11.06.2005

It must have been the Sausages

---By Ron Dupuis

Whenever something concerns me, really concerns me, I tend to think about it for a few days, so much so that eventually it affects my dreams. So it was with the recent Supreme Court decision on eminent domain.
The weekend last summer when the Supreme Court handed down the now famous Ă‚“Eminent DomainĂ‚” decision, the Dupuis residence was filled with good friends, family, and a barbecue grill filled with hot dogs, hamburgers, and my personal favorite, sausages and kielbasa. It must have been the sausages I ate that brought out the strange cast of characters that appeared right after I retired that night.
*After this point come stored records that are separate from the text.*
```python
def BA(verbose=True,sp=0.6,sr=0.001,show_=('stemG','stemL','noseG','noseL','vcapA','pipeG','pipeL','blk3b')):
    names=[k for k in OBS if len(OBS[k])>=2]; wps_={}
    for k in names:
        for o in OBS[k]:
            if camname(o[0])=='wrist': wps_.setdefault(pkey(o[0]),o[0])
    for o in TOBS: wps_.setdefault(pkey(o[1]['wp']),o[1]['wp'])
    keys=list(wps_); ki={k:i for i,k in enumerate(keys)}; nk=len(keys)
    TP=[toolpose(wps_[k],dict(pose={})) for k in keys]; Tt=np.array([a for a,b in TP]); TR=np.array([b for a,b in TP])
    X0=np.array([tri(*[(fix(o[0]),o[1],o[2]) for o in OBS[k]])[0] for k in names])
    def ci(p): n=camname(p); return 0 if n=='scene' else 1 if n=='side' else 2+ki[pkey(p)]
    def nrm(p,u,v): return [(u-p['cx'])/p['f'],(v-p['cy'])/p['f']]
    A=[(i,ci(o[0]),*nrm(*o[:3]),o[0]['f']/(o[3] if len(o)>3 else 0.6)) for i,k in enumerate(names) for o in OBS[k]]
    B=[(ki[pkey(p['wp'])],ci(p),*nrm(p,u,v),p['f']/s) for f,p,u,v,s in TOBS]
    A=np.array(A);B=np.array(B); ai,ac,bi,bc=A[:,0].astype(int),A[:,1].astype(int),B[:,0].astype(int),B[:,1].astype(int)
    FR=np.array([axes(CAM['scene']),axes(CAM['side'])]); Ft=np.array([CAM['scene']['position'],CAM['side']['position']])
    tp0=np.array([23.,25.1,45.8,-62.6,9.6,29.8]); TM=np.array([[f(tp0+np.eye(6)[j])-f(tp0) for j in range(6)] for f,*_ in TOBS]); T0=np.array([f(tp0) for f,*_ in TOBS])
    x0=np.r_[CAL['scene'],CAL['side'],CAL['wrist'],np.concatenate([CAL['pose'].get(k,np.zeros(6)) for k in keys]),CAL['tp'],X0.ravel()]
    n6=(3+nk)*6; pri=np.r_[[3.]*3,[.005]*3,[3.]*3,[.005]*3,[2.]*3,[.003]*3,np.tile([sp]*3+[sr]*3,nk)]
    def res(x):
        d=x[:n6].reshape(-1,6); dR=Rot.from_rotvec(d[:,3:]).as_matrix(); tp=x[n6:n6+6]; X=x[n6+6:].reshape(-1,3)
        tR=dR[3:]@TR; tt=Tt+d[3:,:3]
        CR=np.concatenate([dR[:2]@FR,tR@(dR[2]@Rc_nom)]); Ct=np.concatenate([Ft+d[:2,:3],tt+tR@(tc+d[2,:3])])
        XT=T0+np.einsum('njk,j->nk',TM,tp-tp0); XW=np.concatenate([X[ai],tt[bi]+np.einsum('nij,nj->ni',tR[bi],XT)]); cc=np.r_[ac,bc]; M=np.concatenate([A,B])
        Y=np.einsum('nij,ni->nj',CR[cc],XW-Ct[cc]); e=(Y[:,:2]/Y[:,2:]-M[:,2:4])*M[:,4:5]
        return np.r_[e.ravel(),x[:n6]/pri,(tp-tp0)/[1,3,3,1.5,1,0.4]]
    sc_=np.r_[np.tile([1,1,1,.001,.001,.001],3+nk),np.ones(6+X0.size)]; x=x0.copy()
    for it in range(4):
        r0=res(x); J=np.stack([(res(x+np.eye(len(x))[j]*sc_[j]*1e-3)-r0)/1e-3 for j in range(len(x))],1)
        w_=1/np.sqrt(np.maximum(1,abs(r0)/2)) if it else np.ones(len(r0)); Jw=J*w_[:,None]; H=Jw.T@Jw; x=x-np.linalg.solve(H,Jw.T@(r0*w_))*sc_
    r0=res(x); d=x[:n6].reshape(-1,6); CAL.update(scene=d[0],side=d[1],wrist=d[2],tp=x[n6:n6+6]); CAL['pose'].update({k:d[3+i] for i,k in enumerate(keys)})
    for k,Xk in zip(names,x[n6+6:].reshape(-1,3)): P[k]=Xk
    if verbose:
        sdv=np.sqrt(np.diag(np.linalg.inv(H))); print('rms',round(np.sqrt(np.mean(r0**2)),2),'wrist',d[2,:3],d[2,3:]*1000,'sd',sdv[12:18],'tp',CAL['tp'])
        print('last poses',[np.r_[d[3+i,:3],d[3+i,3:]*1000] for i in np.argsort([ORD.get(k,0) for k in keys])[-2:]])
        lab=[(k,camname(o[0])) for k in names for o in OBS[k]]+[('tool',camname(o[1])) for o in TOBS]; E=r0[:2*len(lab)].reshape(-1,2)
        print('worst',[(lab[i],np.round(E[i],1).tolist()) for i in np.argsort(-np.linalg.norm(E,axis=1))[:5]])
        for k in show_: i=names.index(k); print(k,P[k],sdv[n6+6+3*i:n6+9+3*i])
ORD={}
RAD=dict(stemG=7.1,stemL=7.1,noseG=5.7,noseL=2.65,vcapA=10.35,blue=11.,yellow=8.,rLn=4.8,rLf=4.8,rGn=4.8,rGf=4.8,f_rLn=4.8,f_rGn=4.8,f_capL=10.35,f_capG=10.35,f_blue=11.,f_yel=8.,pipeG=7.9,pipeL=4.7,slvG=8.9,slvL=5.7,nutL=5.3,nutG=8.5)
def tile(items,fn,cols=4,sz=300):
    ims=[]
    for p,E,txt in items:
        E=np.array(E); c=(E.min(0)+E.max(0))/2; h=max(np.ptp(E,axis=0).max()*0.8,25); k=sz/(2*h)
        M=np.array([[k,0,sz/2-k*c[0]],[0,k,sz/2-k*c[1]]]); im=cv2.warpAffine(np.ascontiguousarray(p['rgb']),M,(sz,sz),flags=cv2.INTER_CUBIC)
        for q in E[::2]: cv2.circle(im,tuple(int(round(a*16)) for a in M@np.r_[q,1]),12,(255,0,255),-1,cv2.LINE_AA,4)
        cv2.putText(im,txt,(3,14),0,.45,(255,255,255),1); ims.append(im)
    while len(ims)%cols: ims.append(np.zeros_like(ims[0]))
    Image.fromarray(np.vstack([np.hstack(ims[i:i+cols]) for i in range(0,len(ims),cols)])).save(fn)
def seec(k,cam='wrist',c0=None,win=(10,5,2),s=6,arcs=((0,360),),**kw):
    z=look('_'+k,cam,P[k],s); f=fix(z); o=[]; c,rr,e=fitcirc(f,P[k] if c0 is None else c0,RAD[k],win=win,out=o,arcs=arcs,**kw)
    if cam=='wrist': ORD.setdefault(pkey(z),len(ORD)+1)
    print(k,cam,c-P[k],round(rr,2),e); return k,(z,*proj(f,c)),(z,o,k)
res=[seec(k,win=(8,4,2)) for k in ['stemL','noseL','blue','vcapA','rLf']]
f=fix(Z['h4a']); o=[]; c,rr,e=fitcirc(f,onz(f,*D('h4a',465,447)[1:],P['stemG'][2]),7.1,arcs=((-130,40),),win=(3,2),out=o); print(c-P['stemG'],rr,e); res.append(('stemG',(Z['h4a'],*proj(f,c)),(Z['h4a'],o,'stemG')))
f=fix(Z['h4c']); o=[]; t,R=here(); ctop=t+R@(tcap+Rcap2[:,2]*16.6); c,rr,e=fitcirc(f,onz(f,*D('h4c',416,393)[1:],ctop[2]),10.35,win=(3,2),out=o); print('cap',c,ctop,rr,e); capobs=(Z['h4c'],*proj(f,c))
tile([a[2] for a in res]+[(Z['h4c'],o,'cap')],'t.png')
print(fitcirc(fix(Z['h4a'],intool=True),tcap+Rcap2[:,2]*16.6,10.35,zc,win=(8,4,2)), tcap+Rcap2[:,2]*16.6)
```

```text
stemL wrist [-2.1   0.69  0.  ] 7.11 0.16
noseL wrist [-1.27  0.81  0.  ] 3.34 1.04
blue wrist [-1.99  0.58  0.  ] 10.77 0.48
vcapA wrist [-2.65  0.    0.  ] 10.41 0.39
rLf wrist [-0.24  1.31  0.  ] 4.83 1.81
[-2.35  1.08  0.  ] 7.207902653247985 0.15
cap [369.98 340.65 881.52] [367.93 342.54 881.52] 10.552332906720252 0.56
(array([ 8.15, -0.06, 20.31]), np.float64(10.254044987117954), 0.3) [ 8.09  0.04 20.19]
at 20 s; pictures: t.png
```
First there was Larry the Liberal, a mixture of every liberal politician I've ever met. Because it was a dream I knew he was against the war in Iraq, for better treatment for the prisoners at Guantanamo Bay, and, of course, voted for Kerry in the last election. He looked an awful lot like Howard Dean.
Standing beside him was Chris the right-wing conservative. Chris wanted to nuke Baghdad in the early nineties, torture all the prisoners at Gitmo and voted for Bush, father and son. He looked eerily like Dick Nixon.
"Embrace it man." Larry said. "We could build a so much better world."
"Embrace what" I asked?
"The Supreme Court's decision, man. They're so much wiser than us and just want to help build a better world."
"I can't believe I'm agreeing with a liberal, but I quite agree," said the Nixon-clone conservative. "Seize the moment. We could affect a lot of changes for the betterment of the public welfare."
You mean to say that you guys agree with the recent decision that states that municipalities can take your homes and sell them to private companies for the betterment of the community at large?
"Of course man," exclaimed Larry. "We could take all the factories that are polluting our air and killing the innocent flowers and build parks. Take all these yuppie mansions poorer New Hampshire residents have been complaining about and grow trees to help us breathe better. Open spaces for all to enjoy."
"I don't know about growing trees," the Nixon look-a-like said. "Besides, taking the homes of hard working people is a bit drastic. Especially if they are expensively landscaped."
"Why don't we use this opportunity to help the less fortunate? We could go down to the other side of the tracks, you know, where all those people with the funny sounding names live. Help them move to better neighborhoods, tear down their homes, and sell the property to developers who will build job-producing shopping malls and modern factories."
"Parks and trees" Larry shouted.
"Malls and factories" Chris retorted.
"Parks and trees."
"Malls and factories."
I awoke in a cold sweat.
Fortunately, in the real world, the court's extension of government's ability to take private property for loosely defined economic development reasons has struck fear into the hearts of liberal and conservative alike.
Justice Stevens in his majority opinion wrote that "local governments should be given broader latitude in determining whether their citizens would be best served by condemning private property, especially where it is part of a broader scheme for redevelopment."
In my eyes, this completely invalidates the Fifth Amendment to our Constitution which states "no private property shall be taken for public use without just compensation." Taking my land or home and selling it to a private corporation for redevelopment into a hotel or shopping mall is by no stretch of the imagination "public use."
And when has anyone whose private property was taken ever been "justly compensated"? What generally happens is that the owners are paid the assessed value rather than the appraised rate.
I've spoken with both conservative Republicans and liberal Democrats in the New Hampshire House and all have promised to do something to protect property owners in this state by the next session.
It will be nice to see both sides of the aisle galvanized and working together for a common cause, for once.